La vida antes de la vacuna

Por Jorge Ramosredaccion@elcolombiano.com.co

Todos tenemos una historia –o cientos– que contar en esta pandemia. La mía termina, felizmente, con una vacuna de Moderna en mi hombro derecho.

Esperé mi turno y fue casi un regalo de cumpleaños. Me la pusieron dos días después de cumplir 63 años y cuatro días más tarde de que en la Florida, donde vivo, empezaran legalmente a vacunar a mayores de 60 años. Es una de esas pocas veces en la vida en que conviene no ser joven.

Mi historia, como la de todos, comenzó hace un año aproximadamente. Sabíamos tan poco de lo que luego llamaríamos Covid-19. Viajé a Washington para participar el 15 de marzo como uno de los tres moderadores de un debate de la cadena CNN entre los candidatos demócratas a la presidencia, Joe Biden y Bernie Sanders. Era una de esas grandes oportunidades que se dan muy pocas veces para un periodista de televisión (y más para mí que trabajo en español).

Y entonces vino la llamada.

Un amigo muy cercano, a quien le había dado un abrazo en su fiesta de cumpleaños, había estado expuesto a alguien que se contagió de coronavirus. En esos días era casi imposible hacerse pruebas rápidas para detectar la enfermedad. Y ante la incapacidad de saber si mi amigo estaba infectado, y si yo lo estaba también, tuve que tomar la angustiosa decisión de cancelar mi participación en el debate. Nadie me hubiera perdonado el contagiar a Biden o a Sanders que luchaban por la presidencia contra Donald Trump. “Abundancia de cuidado”, fue la explicación oficial. (Afortunadamente para todos, la periodista Ilia Calderón tomó mi lugar e hizo un trabajo espectacular.)

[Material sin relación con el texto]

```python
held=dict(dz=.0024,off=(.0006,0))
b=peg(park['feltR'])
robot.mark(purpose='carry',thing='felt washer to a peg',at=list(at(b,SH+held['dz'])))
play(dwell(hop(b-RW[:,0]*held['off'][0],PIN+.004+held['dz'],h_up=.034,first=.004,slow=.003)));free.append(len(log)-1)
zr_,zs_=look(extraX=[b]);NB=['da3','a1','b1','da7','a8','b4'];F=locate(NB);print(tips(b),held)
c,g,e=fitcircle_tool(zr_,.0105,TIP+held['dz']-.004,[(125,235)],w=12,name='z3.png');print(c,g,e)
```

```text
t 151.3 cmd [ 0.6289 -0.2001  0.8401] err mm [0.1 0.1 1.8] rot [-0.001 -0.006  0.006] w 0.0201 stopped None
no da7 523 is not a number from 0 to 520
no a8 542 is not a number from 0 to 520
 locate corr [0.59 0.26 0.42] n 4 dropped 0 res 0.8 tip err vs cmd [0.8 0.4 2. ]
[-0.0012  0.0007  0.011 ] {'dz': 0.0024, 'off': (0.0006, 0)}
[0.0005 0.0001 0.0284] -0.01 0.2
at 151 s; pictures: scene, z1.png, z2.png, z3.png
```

Lo peor, por supuesto, estaba por venir.

El presidente Trump, según le reconoció al periodista Bob Woodward en marzo del 2020, nos mintió a todos. “Lo quería minimizar”, le dijo en una entrevista, porque no quería “causar pánico.” De nada sirvió la mentira. Más de 550 mil estadounidenses han muerto por la pandemia. Más que en cualquier otro país del mundo.

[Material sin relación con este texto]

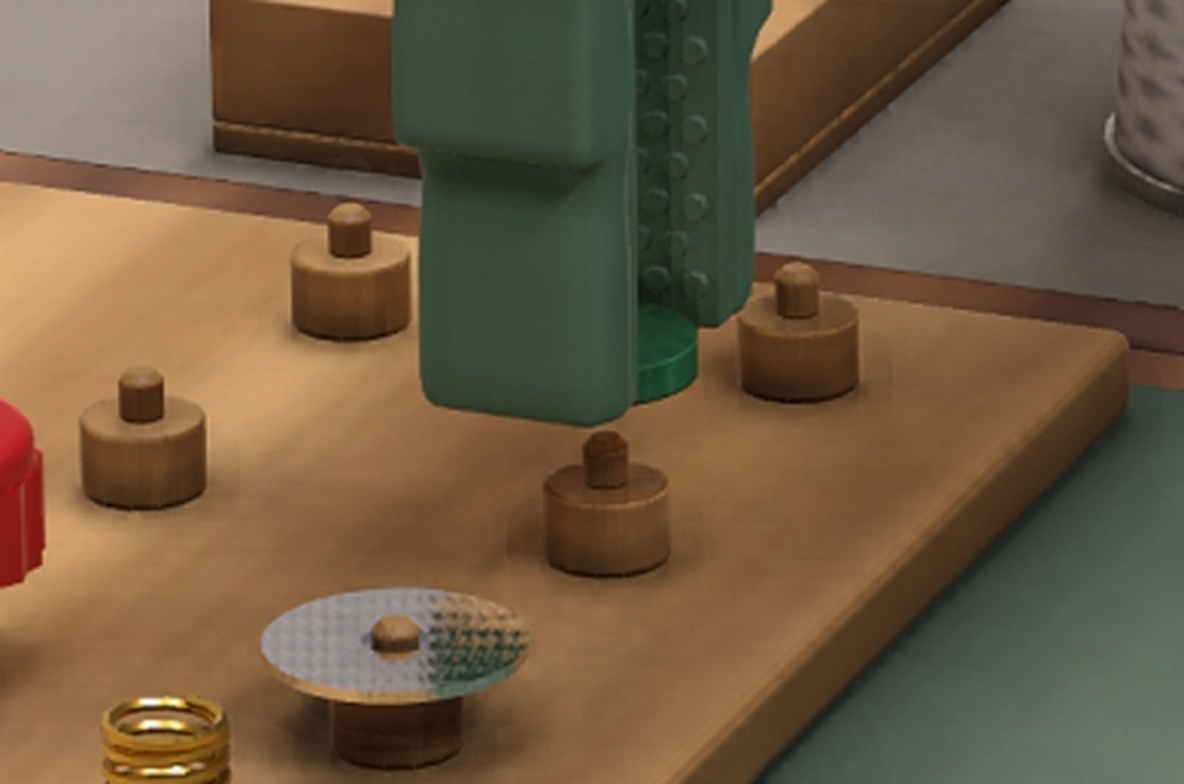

He tenido la suerte de no ser uno de los 121 millones de personas en el planeta que se han contagiado de coronavirus. Y digo suerte porque conozco a mucha gente que se cuida mucho más que yo –con mascarillas, caretas de plástico transparente y guantes, distancia social, evitando lugares públicos– y que ha terminado en una unidad de cuidados intensivos.

Soy, como todos, un hipocondriaco recién graduado y especialista en virus voladores. Cada tos o dolorcito de garganta me lleva al botiquín de la casa para medirme el oxígeno en la sangre y prefiero ponerme rojo y reventar que estornudar en público.

Nadie ha estado a salvo. ¡Qué terrible enfermedad que nos ha separado físicamente de los que más queremos! Incluso en el momento de su muerte. Es como la venganza de nuestro peor enemigo. En realidad, fue una enfermedad que surgió de murciélagos en el sur de China o el sureste asiático, que se lo transmitieron a animales domésticos y ellos, a su vez, a seres humanos, según le explicó el investigador de la Organización Mundial de Salud, Peter Daszak, al diario The New York Times, luego de una visita a Wuhan, China. Y de ahí se fue como plaga al resto del mundo.

Todos estamos esperando un regreso a la normalidad. Pero eso no existe. El aislamiento, vivir enmascarados, las infinitas reuniones en Zoom y el miedo al prójimo nos ha cambiado. El mundo nunca será como en el 2019. Es otro. Más adolorido y golpeado. Y quizás un poco más sabio. Es maravilloso que se hayan inventado tantas vacunas contra el coronavirus en tan poco tiempo. Pero también es tristísimo que tantos países en el mundo no las hayan recibido todavía. Esa desigualdad va a durar más que el virus.

Con mi nueva vacuna quiero volver a viajar. Mucho. Pero aún tengo que esperar dos semanas después de la segunda dosis para estar protegido. El primer viaje será a la ciudad de México a reunirme con mi mamá de 86 años, que no he visto en más de un año y quien, también, se acaba de vacunar.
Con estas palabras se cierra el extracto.